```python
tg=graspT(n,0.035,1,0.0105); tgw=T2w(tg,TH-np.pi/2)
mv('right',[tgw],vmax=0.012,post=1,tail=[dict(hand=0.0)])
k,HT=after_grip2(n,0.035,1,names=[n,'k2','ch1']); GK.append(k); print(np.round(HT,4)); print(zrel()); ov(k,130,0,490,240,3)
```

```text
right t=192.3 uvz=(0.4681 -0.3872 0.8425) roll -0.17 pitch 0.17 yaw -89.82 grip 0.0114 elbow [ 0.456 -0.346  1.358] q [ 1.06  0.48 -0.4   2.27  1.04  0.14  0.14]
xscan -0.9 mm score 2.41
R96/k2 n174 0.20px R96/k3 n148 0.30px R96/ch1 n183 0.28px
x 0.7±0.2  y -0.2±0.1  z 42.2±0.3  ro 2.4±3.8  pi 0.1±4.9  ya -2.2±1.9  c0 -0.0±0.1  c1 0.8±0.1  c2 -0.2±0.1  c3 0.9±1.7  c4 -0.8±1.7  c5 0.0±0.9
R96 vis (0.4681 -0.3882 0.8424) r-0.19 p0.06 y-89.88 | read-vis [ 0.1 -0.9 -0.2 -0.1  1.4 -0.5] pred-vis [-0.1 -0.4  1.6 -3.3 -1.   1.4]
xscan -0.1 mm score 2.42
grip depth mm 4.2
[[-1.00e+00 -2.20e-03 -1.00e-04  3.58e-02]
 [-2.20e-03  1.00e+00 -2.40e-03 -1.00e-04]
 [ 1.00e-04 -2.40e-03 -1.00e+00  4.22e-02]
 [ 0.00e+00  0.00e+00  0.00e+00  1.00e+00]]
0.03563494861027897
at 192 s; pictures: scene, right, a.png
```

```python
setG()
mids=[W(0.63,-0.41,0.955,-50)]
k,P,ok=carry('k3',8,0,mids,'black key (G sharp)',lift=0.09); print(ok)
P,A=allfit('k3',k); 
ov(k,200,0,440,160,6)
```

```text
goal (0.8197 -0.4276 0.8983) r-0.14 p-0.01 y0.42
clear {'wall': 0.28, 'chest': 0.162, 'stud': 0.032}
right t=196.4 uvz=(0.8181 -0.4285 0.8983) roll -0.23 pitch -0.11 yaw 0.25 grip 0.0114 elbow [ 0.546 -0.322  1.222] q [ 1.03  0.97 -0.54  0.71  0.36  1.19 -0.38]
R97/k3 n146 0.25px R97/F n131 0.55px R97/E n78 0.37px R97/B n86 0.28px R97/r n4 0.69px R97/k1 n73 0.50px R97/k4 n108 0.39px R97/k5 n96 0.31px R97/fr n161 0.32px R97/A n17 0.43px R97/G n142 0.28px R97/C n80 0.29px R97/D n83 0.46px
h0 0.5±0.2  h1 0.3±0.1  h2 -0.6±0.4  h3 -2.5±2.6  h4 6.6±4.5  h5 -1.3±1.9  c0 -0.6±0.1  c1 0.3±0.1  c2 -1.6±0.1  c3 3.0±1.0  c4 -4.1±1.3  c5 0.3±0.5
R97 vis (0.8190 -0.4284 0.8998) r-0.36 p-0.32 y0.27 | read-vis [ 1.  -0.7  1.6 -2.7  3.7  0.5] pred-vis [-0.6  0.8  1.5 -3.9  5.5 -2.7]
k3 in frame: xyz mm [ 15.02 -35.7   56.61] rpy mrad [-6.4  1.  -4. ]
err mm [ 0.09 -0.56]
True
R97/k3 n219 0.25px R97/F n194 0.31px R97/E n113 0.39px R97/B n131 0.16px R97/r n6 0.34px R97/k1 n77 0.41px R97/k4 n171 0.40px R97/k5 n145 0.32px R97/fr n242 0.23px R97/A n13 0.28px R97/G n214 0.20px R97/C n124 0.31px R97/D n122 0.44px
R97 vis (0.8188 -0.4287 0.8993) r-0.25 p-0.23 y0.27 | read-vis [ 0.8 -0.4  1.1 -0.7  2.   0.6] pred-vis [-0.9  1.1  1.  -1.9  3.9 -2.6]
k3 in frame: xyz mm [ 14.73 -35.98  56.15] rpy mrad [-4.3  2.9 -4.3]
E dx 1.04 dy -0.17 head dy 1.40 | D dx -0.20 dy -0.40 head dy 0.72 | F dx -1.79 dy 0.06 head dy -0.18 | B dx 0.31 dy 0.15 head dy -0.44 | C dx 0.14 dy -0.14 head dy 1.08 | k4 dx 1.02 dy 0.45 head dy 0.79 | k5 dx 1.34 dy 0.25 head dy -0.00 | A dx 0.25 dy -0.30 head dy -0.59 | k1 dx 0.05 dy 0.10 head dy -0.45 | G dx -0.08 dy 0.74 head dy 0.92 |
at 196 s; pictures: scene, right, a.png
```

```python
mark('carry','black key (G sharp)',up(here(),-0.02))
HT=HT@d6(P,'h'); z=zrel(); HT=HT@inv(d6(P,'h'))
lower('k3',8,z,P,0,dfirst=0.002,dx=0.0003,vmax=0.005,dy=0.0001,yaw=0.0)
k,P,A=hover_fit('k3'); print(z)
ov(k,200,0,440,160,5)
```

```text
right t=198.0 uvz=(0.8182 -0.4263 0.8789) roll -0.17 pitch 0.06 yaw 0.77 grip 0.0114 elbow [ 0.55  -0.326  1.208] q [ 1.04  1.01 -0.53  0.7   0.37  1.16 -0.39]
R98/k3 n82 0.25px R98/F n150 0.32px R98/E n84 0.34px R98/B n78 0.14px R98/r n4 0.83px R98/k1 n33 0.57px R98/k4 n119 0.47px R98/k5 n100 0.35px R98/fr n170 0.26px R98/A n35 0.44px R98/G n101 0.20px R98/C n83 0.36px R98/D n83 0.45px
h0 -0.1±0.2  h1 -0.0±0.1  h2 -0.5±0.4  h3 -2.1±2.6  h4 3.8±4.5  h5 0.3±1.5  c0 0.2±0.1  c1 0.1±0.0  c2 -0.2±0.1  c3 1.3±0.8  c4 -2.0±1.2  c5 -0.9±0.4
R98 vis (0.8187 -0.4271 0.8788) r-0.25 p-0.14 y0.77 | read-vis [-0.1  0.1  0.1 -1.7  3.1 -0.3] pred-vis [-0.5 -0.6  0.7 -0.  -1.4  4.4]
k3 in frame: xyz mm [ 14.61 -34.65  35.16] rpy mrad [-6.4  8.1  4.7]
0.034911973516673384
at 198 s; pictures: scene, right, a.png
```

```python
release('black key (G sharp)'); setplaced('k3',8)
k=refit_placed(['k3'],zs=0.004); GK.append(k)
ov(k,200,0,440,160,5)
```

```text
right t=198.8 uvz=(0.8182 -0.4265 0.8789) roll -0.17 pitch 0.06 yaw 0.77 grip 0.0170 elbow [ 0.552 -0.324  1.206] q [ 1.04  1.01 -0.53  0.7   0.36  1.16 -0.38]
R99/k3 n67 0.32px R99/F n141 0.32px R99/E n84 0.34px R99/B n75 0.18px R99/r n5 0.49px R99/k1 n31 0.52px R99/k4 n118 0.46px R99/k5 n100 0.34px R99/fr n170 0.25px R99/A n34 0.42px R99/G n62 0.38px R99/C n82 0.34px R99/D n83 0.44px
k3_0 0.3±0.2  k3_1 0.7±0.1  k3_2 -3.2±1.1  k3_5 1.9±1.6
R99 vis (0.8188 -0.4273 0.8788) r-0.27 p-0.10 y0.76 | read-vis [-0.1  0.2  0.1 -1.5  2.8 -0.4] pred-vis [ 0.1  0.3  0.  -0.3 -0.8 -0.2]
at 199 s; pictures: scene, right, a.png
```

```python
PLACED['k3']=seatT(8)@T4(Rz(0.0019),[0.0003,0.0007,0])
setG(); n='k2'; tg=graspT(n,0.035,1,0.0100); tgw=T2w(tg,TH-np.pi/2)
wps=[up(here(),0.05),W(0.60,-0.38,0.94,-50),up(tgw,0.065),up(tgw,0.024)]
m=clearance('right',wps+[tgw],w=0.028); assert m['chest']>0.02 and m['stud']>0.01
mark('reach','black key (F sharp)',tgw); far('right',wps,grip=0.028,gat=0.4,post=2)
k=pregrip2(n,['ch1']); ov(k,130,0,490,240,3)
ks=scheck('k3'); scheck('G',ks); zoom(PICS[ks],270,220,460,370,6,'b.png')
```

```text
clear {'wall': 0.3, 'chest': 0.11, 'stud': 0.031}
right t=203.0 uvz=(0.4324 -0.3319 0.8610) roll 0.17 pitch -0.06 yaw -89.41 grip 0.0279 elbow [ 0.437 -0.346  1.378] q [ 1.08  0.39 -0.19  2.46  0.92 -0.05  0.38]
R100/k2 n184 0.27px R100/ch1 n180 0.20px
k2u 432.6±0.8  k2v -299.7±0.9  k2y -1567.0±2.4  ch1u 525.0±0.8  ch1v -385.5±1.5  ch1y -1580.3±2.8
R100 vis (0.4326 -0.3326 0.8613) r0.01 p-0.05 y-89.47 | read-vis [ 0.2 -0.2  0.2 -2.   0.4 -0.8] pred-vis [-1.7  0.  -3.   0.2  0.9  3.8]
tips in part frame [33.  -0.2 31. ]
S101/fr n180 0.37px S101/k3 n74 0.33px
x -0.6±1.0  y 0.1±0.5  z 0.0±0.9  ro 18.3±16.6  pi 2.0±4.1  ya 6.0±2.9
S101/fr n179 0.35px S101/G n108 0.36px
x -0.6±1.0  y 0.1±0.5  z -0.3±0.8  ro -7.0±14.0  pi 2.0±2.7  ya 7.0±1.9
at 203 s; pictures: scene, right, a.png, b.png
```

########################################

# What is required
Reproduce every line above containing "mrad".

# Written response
k3 in frame: xyz mm [ 15.02 -35.7   56.61] rpy mrad [-6.4  1.  -4. ]
k3 in frame: xyz mm [ 14.73 -35.98  56.15] rpy mrad [-4.3  2.9 -4.3]
k3 in frame: xyz mm [ 14.61 -34.65  35.16] rpy mrad [-6.4  8.1  4.7]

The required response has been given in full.